Em setembro, o grupo alimentação e bebidas recuou 0,51% no IPCA, apontando a maior baixa desde maio de 2019 (-0,56%) e a primeira desde novembro de 2021 (-0,04%). O indicador foi puxado para baixo pelo leite longa vida, que havia disparado anteriormente, em meio a período de entressafra. Apesar disso, o produto continua entre os mais elevados.
No acumulado do ano, o melão foi o alimento que mais subiu dentro do IPCA, apontando aumento de 74,37% até setembro. A fruta foi seguida pela cebola (63,68%) e leite longa vida (50,73%). Por outro lado, o tomate teve a maior queda (-28,01%).
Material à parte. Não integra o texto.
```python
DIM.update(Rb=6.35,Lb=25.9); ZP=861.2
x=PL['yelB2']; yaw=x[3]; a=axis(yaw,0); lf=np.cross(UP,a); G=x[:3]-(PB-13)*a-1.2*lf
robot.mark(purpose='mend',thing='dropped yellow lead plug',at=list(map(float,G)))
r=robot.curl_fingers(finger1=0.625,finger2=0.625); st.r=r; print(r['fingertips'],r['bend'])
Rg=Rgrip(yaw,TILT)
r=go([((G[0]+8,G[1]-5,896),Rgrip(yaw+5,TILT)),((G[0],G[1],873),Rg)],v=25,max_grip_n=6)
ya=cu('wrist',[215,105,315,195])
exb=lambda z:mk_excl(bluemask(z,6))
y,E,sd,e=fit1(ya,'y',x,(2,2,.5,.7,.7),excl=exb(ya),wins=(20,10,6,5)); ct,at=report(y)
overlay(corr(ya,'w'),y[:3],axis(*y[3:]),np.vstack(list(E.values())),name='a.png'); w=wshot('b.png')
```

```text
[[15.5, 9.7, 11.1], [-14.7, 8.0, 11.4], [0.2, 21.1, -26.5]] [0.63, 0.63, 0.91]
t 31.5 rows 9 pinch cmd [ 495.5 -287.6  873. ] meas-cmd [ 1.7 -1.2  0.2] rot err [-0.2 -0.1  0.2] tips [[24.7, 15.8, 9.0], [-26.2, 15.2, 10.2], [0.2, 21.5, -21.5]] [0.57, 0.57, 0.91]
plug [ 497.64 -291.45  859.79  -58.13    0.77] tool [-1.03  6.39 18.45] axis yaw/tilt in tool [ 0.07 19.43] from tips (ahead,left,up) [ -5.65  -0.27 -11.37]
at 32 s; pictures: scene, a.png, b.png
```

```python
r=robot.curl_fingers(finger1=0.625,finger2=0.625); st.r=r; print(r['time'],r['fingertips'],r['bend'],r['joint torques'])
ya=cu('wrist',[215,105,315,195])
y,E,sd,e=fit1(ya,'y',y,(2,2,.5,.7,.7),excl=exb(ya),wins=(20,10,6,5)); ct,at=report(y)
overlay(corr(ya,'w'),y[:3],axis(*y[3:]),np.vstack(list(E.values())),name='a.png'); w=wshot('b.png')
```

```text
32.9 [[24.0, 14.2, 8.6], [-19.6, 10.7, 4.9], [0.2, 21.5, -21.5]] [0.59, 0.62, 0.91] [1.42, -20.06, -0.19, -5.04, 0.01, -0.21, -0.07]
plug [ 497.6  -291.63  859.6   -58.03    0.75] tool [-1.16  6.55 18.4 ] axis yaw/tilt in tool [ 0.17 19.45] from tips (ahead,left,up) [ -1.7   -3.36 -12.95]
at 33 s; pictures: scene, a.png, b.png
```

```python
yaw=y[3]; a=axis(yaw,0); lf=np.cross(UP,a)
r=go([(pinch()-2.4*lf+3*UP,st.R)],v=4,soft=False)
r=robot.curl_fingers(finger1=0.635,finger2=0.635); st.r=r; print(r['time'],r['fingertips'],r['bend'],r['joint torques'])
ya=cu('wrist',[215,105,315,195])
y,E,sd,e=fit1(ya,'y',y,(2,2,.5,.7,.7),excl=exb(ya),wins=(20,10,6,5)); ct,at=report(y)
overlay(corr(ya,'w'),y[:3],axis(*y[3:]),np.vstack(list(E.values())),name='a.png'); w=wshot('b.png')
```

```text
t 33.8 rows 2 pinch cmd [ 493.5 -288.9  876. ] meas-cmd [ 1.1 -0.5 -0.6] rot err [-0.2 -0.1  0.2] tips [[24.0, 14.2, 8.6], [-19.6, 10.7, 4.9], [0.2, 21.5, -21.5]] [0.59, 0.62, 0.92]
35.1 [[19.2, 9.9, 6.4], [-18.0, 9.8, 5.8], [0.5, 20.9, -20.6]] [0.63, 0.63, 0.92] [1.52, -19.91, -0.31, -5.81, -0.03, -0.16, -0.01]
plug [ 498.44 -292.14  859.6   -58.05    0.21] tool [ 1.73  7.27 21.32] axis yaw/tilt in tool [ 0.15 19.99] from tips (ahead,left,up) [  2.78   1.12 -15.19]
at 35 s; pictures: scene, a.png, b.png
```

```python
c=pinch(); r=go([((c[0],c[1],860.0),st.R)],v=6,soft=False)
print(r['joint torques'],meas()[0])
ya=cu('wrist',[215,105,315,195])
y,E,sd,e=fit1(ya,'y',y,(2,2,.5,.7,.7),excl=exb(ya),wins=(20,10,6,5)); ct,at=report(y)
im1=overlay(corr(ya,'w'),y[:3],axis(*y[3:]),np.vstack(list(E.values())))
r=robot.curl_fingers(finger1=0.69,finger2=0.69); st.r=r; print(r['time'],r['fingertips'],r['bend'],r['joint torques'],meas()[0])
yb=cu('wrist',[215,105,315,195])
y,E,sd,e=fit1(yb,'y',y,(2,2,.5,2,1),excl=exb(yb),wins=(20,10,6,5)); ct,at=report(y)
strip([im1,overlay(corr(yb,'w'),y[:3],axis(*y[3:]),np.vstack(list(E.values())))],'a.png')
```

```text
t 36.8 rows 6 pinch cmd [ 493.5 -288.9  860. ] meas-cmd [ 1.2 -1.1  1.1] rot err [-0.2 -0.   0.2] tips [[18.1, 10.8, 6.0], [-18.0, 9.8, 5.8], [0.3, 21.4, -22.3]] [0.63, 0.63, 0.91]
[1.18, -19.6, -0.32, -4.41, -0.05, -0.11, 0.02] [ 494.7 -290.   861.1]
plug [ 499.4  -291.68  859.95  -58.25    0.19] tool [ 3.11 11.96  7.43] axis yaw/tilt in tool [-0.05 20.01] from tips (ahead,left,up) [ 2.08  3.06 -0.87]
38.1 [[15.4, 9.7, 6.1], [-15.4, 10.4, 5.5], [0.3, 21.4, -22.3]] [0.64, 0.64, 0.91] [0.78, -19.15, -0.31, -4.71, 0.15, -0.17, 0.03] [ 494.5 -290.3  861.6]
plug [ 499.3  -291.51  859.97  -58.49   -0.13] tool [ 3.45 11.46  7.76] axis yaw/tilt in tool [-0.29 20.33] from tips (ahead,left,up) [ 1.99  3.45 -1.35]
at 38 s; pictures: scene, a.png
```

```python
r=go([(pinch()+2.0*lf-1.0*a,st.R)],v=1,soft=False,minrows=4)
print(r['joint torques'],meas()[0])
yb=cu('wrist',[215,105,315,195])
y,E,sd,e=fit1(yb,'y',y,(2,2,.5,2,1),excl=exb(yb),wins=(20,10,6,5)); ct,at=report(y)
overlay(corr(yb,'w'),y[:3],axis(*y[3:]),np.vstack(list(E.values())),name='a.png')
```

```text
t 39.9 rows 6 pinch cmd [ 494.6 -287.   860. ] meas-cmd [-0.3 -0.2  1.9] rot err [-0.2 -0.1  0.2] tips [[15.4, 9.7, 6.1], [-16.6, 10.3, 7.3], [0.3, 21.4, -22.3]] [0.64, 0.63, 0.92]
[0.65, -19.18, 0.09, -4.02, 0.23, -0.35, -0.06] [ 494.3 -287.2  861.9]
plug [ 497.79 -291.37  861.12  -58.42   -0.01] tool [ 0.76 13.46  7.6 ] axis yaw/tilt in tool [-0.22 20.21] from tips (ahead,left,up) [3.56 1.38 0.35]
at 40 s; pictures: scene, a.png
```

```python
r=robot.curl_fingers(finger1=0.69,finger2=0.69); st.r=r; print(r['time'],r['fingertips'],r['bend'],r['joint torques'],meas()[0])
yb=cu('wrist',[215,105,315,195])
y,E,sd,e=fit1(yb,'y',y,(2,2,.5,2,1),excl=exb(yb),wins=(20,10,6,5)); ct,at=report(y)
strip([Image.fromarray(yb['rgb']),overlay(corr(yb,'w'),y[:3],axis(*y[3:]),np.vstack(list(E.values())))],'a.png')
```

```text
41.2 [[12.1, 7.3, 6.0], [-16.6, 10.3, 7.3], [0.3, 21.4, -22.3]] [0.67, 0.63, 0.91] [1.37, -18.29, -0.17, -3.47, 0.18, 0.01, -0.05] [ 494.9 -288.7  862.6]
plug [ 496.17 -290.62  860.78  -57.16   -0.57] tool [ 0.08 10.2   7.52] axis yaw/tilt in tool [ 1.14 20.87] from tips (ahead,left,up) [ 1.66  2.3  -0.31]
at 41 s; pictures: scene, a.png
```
Com o resultado, a inflação acumulada no ano desacelerou de 10,10% até agosto para 9,54% até setembro. No acumulado de 12 meses, a alta passou de 13,43% para 11,71%.
Apesar da queda, no entanto, analistas entrevistados pela Folha de S.Paulo preveem que os alimentos devem ficar ficar em um patamar elevado de preços até dezembro, mas com avanços mais moderados do que no começo do ano. Por ora, as projeções não sinalizam novas deflações para o grupo até o final de 2022. Ou seja, o grupo alimentos e bebidas deve continuar pressionando o indicador.
A inflação dos alimentos continua influindo muito no custo de vida da população mais pobre e dependente de auxílios governamentais, porque a cesta básica continua muito cara para essa parcela. Em setembro, o preço médio da cesta básica diminuiu em 12 das 17 capitais que integram levantamento mensal do Dieese (Departamento Intersindical de Estatística e Estudos Socioeconômicos).
Ainda assim, apenas cinco das 17 metrópoles pesquisadas tinham cesta básica abaixo de R$ 600, o valor do Auxílio Brasil. Os preços abaixo dessa faixa foram encontrados em Aracaju (R$ 518,68), Salvador (R$ 560,31), João Pessoa (R$ 562,32), Recife (R$ 580,01) e Natal (R$ 581,53), todas capitais do Nordeste, onde o presidente Luiz Inácio Lula da Silva (PT) obteve a maioria dos seus votos.
São Paulo, por outro lado, seguiu com a cesta básica mais cara em setembro: R$ 750,74. Florianópolis (R$ 746,55), Porto Alegre (R$ 743,94) e Rio de Janeiro (R$ 714,14) vieram na sequência.